Disproving the quasi-uniformity of the Halton sequences and some of Halton-type sequences
Takashi Goda, Roswitha Hofer, Kosuke Suzuki
TL;DR
The paper proves that Halton sequences in dimensions $d\ge 2$ with pairwise coprime bases are not quasi-uniform by establishing that the separation radius $q(P_N)$ can decay faster than the optimal $N^{-1/d}$ along infinitely many $N$, specifically $q(P_N) \lesssim N^{-1/d} (\log N)^{-1/(d(d-1))}$. It introduces a constructive number-theoretic framework to generate close pairs $(n,m)$ across all bases, using a divisibility lemma for $p\equiv 1 \pmod q$ and Dirichlet simultaneous approximation to balance digits across bases.
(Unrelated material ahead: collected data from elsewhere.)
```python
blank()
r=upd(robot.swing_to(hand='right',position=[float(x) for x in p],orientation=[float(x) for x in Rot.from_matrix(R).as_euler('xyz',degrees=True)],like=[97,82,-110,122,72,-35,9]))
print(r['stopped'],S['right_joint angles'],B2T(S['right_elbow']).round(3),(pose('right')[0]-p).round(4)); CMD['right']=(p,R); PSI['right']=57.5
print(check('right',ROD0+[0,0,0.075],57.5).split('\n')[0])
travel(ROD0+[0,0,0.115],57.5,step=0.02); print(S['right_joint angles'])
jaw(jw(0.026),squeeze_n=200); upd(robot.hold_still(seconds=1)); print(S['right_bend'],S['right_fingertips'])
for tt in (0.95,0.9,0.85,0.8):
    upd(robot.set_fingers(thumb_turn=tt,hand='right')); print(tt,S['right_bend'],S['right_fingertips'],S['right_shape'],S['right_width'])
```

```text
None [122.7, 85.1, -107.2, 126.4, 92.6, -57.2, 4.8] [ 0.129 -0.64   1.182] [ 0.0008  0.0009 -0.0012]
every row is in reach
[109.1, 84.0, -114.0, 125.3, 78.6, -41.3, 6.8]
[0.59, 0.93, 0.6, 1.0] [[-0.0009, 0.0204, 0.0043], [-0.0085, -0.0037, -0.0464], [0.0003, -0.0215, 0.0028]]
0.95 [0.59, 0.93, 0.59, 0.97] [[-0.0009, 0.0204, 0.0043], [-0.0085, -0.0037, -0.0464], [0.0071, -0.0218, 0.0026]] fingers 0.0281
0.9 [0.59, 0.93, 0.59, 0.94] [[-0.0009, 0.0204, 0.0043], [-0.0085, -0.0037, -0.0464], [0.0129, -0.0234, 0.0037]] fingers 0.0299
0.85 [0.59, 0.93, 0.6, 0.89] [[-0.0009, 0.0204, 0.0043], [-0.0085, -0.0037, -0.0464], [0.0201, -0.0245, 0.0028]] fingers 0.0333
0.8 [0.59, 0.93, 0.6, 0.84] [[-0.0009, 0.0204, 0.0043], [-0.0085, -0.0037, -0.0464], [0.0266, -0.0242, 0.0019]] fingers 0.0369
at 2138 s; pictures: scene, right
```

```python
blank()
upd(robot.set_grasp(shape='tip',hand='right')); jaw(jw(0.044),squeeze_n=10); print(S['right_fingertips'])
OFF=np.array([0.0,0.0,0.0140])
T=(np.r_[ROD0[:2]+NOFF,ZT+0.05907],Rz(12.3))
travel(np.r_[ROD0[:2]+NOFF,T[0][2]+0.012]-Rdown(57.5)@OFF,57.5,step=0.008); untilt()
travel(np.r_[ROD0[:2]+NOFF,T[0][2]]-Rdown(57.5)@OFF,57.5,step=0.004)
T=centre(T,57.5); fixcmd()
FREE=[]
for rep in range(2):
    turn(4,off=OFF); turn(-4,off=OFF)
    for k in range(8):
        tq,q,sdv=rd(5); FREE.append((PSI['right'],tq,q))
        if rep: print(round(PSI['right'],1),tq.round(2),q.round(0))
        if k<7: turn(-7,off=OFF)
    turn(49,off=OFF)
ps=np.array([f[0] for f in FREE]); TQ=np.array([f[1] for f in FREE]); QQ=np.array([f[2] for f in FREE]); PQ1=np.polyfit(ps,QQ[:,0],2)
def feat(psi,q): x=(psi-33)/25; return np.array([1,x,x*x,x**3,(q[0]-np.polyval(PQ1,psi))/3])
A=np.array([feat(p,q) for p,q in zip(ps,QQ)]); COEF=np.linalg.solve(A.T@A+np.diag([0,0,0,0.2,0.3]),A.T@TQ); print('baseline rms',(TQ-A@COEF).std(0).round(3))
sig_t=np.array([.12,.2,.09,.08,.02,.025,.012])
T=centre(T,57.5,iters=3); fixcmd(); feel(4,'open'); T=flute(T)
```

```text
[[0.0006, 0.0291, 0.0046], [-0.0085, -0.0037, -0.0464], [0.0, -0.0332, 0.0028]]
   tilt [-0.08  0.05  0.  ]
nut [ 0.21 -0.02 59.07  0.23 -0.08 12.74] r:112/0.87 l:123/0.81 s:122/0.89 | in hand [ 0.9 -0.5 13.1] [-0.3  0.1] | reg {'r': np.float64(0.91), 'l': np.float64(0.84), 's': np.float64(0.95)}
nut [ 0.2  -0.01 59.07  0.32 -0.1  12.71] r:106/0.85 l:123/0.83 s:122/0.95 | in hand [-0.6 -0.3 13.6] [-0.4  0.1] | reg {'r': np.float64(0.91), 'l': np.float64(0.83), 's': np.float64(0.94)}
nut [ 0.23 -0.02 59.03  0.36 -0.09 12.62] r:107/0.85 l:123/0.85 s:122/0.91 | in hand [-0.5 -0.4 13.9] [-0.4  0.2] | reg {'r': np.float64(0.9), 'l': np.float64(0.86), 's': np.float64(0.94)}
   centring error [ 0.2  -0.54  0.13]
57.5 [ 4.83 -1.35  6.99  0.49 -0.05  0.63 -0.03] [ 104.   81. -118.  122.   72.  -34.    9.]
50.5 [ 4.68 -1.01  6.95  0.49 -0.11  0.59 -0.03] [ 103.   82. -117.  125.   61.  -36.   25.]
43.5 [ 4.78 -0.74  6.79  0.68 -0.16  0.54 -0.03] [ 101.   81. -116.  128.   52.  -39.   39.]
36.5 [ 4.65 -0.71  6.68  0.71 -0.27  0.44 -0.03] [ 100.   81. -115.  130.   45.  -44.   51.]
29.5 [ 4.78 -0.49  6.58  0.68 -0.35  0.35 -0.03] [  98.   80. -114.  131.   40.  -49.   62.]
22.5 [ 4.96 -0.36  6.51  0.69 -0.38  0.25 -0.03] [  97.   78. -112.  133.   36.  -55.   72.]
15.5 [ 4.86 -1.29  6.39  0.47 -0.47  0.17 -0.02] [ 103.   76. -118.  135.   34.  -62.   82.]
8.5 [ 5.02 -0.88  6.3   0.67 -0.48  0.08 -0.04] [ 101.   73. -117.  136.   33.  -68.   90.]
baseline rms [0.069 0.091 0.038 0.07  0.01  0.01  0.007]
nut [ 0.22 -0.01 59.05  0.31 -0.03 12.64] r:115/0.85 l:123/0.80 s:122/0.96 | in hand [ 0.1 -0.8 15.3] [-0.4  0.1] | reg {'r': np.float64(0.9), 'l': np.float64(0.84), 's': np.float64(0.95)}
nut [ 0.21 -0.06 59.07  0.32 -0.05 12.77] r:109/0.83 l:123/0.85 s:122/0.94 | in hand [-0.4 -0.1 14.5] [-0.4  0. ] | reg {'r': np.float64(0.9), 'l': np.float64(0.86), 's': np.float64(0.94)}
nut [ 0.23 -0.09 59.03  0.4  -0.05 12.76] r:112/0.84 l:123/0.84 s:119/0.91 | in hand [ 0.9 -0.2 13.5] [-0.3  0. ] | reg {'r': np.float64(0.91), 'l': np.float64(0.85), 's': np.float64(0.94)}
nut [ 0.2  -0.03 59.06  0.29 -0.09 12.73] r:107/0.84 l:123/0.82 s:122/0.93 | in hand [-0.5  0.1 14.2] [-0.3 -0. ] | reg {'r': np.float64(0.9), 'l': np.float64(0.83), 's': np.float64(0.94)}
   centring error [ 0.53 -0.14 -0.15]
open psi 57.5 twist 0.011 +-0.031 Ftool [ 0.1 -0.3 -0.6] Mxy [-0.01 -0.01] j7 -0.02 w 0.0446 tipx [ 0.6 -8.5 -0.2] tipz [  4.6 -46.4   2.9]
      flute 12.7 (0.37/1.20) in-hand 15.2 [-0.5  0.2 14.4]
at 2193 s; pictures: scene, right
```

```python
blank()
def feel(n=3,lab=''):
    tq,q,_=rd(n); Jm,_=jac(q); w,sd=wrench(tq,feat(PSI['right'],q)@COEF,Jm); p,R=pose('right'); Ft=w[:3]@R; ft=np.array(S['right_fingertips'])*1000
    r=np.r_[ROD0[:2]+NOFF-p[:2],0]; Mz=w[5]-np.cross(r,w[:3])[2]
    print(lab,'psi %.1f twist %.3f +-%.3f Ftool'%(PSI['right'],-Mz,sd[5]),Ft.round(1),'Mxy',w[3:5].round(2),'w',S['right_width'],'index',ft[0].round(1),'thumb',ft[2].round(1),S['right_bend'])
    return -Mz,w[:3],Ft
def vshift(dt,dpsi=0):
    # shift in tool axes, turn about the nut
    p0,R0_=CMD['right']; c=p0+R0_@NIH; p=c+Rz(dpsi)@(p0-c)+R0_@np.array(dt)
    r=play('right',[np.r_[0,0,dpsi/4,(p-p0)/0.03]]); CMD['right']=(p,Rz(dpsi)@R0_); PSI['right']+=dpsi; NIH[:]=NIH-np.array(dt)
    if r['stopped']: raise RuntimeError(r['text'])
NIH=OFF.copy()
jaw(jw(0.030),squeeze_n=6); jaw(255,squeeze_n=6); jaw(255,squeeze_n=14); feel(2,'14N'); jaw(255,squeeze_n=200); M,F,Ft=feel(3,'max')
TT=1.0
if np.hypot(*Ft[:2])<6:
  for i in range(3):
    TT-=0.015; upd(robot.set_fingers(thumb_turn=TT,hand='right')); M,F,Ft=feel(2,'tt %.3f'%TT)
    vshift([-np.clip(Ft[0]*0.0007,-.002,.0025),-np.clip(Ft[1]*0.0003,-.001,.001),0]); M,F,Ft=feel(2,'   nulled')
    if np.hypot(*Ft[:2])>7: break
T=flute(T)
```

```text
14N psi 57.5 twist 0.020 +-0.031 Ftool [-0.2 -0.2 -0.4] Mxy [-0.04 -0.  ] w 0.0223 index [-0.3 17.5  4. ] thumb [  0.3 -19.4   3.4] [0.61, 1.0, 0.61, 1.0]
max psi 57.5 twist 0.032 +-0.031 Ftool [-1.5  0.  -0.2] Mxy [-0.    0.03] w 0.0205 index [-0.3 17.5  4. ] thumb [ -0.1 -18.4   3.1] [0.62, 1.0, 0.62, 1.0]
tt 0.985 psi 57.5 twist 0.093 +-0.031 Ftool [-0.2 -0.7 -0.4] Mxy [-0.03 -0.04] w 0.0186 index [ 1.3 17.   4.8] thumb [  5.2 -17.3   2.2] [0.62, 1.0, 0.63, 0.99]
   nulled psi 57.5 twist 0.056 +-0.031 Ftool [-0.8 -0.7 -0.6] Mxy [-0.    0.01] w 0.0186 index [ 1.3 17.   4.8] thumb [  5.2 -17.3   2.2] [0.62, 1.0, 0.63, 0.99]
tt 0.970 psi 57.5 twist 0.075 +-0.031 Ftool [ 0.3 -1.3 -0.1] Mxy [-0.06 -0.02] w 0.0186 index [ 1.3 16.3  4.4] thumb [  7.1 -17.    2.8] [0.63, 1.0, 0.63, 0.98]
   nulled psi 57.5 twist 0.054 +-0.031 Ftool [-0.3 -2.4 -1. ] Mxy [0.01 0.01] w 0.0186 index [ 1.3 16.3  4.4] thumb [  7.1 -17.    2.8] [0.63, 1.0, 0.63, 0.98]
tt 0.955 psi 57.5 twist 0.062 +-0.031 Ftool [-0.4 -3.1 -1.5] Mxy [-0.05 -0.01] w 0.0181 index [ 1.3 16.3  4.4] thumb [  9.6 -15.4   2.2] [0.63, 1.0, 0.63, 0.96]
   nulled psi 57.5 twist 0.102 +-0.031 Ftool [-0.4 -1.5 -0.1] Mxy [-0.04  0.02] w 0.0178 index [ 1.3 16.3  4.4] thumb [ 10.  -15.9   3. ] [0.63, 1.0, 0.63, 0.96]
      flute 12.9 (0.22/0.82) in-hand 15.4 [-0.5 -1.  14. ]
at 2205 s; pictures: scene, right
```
The work extends to Halton-type sequences over polynomial bases in $\mathbb{F}_p[X]$, providing analogous non-quasi-uniformity results in several concrete cases (including Faure-related constructions) and a general covering-radius bound for these digital constructions via a polynomial-analytic approach. These findings clarify the geometric limitations of Halton and Halton-type sequences beyond their discrepancy properties, with implications for their use in numerical integration and scattered-data approximation.
Abstract
In this short article, we prove that the Halton sequence, one of the most well-known low-discrepancy sequences, is not quasi-uniform in any dimension $d \ge 2$ with any pairwise relatively prime bases. We further disprove the quasi-uniformity of some Halton-type sequences, including the Faure sequence, which provides an alternative proof of the known results.